During the period ended March 31, 2026, the Company and four noteholders amended the terms of the convertible note agreements to retroactively accrue interest on their notes from the effective date of the agreements on a rate of 10%. During the period ended March 31, 2026, the Company recorded and accrued interest expense on the convertible notes in the amount of $22,726.

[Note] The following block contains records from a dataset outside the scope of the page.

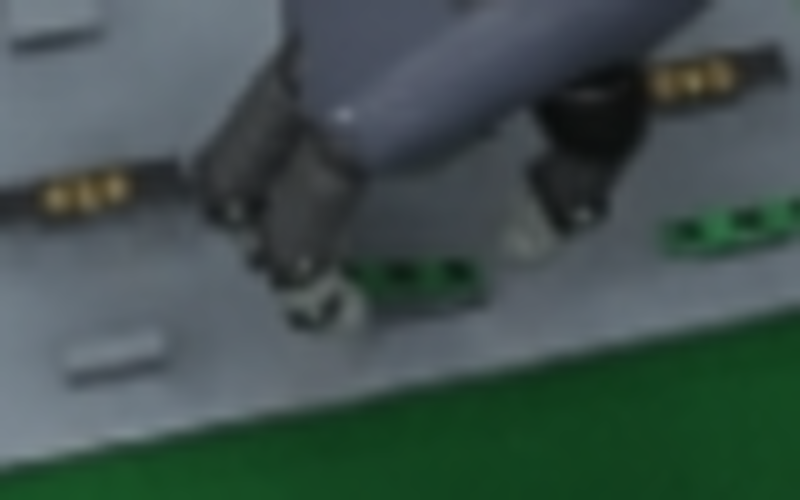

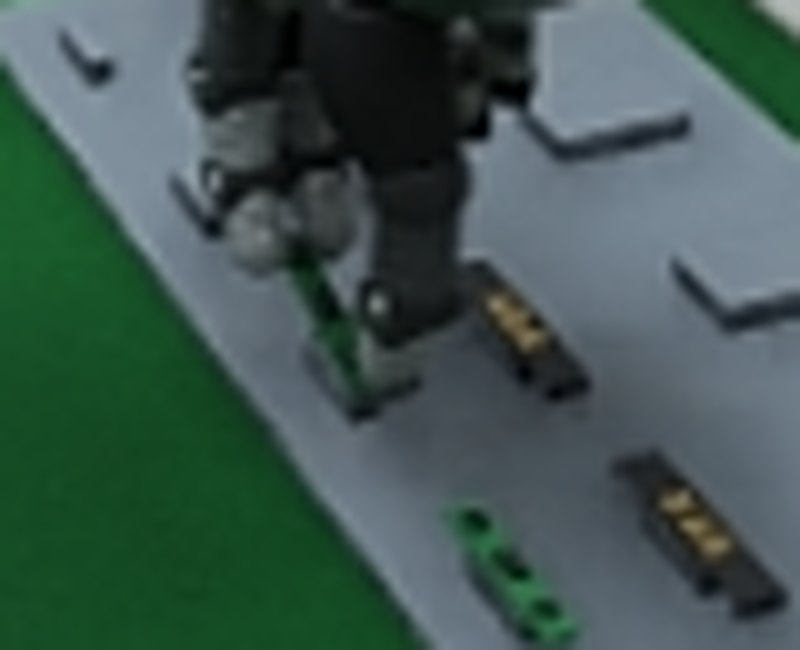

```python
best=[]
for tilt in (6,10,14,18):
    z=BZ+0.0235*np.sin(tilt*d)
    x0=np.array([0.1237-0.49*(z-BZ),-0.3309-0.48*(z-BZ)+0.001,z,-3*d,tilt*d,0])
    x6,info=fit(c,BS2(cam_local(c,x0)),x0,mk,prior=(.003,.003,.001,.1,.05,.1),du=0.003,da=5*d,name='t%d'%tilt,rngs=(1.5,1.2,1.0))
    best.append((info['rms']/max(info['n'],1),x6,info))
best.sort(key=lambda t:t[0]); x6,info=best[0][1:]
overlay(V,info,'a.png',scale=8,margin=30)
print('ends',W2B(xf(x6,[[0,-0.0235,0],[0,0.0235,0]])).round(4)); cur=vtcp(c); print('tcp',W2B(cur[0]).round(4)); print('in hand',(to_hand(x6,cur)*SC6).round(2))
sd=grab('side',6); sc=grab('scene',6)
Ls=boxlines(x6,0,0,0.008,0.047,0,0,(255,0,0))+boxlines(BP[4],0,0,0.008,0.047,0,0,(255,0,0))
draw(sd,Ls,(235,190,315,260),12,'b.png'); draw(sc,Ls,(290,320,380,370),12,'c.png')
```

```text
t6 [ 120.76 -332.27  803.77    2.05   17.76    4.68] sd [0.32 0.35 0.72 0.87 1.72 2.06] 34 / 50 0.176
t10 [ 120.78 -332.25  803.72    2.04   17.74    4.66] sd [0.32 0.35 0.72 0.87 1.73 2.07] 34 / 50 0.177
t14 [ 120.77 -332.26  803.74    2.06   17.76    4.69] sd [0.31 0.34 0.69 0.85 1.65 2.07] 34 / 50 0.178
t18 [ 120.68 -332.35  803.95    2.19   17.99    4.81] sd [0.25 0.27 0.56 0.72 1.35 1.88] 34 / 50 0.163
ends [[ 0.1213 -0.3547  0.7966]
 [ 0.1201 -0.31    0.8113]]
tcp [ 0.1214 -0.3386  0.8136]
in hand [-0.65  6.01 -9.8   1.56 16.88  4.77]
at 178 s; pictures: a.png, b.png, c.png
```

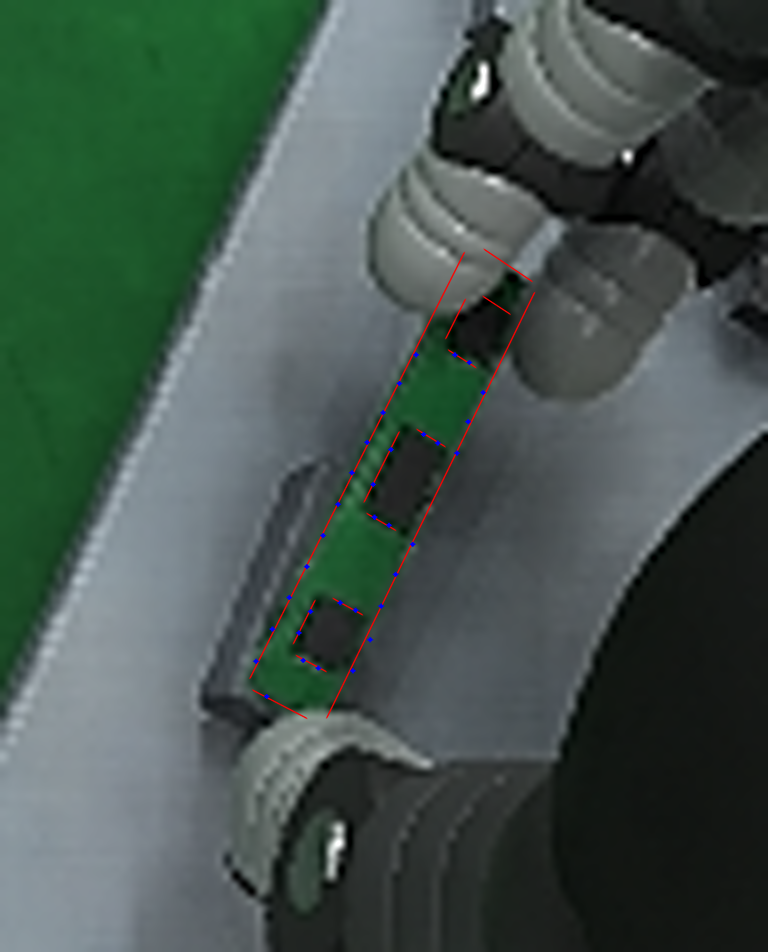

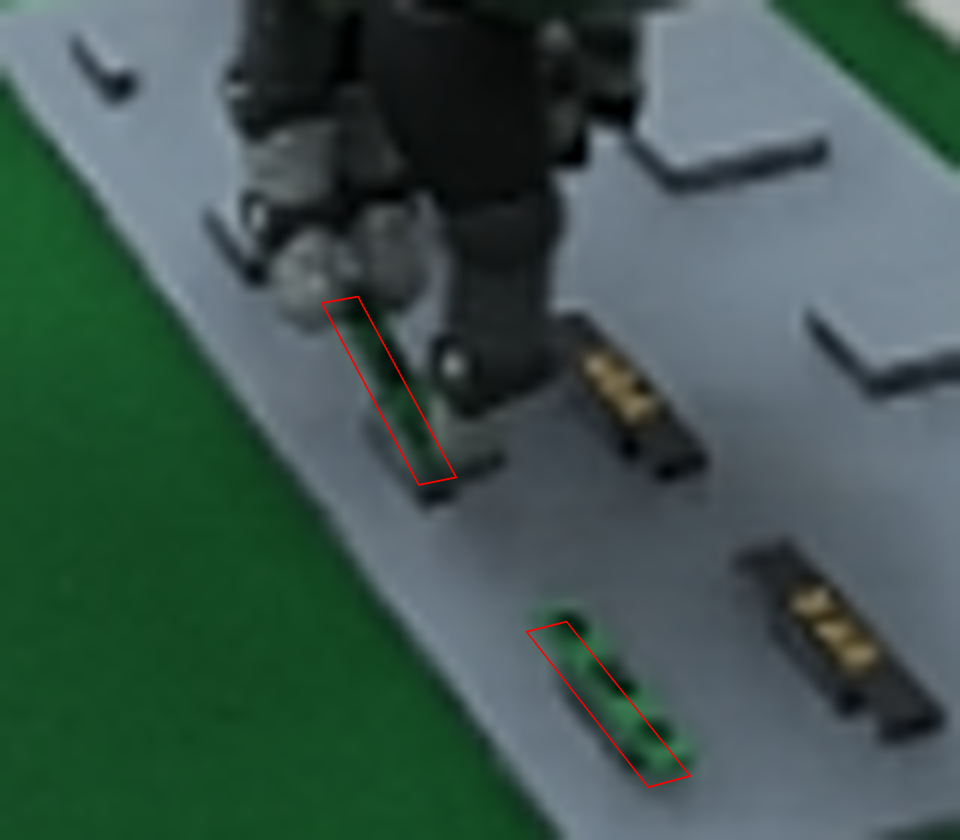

Company evaluated the conversion feature and determined that no embedded derivative liability existed on the issuance dates of the convertible notes. As of March 31, 2026 and December 31, 2025, the convertible notes payable principal balance was $450,000 and $250,000, respectively, and the accrued interest was $22,726 and $0, respectively. The Company calculated imputed interest on the zero percent convertible notes using an interest rate of 14% and recorded to additional paid-in-capital. As of March 31, 2026 and December 31, 2025, the Company recorded imputed interest of $3,414 and $30,359, respectively.
The Company evaluated the conversion feature and determined that, since the conversion price is fixed, no embedded derivative liability existed as of March 31, 2026. As March 31, 2026, the matured convertible notes would potentially be converted into common shares.